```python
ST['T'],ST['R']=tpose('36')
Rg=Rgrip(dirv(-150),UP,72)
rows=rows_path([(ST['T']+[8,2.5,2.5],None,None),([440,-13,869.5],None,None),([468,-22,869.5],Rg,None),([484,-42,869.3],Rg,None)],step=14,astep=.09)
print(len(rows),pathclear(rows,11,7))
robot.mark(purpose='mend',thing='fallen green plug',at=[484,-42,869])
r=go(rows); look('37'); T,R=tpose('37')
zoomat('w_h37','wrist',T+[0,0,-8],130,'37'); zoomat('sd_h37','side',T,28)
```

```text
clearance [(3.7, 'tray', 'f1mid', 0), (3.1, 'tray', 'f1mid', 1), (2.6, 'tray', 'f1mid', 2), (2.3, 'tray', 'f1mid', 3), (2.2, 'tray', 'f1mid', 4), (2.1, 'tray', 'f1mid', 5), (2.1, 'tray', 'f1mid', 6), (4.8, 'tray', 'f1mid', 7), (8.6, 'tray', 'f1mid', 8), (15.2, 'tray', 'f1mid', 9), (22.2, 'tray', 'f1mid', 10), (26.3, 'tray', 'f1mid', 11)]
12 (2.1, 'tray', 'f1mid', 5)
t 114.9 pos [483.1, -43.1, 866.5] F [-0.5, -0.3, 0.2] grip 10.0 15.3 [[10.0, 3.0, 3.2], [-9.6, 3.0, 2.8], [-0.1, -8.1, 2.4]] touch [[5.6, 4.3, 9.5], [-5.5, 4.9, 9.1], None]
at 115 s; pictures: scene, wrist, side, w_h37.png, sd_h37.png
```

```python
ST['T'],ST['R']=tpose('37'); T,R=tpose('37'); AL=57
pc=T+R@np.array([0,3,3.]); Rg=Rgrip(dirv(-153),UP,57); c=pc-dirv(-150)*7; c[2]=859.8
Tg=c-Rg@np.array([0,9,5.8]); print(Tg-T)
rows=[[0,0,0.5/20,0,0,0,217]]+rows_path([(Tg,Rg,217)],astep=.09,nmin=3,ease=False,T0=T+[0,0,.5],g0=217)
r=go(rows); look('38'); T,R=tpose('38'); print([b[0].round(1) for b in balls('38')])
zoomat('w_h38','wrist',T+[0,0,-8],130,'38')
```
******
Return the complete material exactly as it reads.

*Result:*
```python
ST['T'],ST['R']=tpose('36')
Rg=Rgrip(dirv(-150),UP,72)
rows=rows_path([(ST['T']+[8,2.5,2.5],None,None),([440,-13,869.5],None,None),([468,-22,869.5],Rg,None),([484,-42,869.3],Rg,None)],step=14,astep=.09)
print(len(rows),pathclear(rows,11,7))
robot.mark(purpose='mend',thing='fallen green plug',at=[484,-42,869])
r=go(rows); look('37'); T,R=tpose('37')
zoomat('w_h37','wrist',T+[0,0,-8],130,'37'); zoomat('sd_h37','side',T,28)
```

```text
clearance [(3.7, 'tray', 'f1mid', 0), (3.1, 'tray', 'f1mid', 1), (2.6, 'tray', 'f1mid', 2), (2.3, 'tray', 'f1mid', 3), (2.2, 'tray', 'f1mid', 4), (2.1, 'tray', 'f1mid', 5), (2.1, 'tray', 'f1mid', 6), (4.8, 'tray', 'f1mid', 7), (8.6, 'tray', 'f1mid', 8), (15.2, 'tray', 'f1mid', 9), (22.2, 'tray', 'f1mid', 10), (26.3, 'tray', 'f1mid', 11)]
12 (2.1, 'tray', 'f1mid', 5)
t 114.9 pos [483.1, -43.1, 866.5] F [-0.5, -0.3, 0.2] grip 10.0 15.3 [[10.0, 3.0, 3.2], [-9.6, 3.0, 2.8], [-0.1, -8.1, 2.4]] touch [[5.6, 4.3, 9.5], [-5.5, 4.9, 9.1], None]
at 115 s; pictures: scene, wrist, side, w_h37.png, sd_h37.png
```

```python
ST['T'],ST['R']=tpose('37'); T,R=tpose('37'); AL=57
pc=T+R@np.array([0,3,3.]); Rg=Rgrip(dirv(-153),UP,57); c=pc-dirv(-150)*7; c[2]=859.8
Tg=c-Rg@np.array([0,9,5.8]); print(Tg-T)
rows=[[0,0,0.5/20,0,0,0,217]]+rows_path([(Tg,Rg,217)],astep=.09,nmin=3,ease=False,T0=T+[0,0,.5],g0=217)
r=go(rows); look('38'); T,R=tpose('38'); print([b[0].round(1) for b in balls('38')])
zoomat('w_h38','wrist',T+[0,0,-8],130,'38')
```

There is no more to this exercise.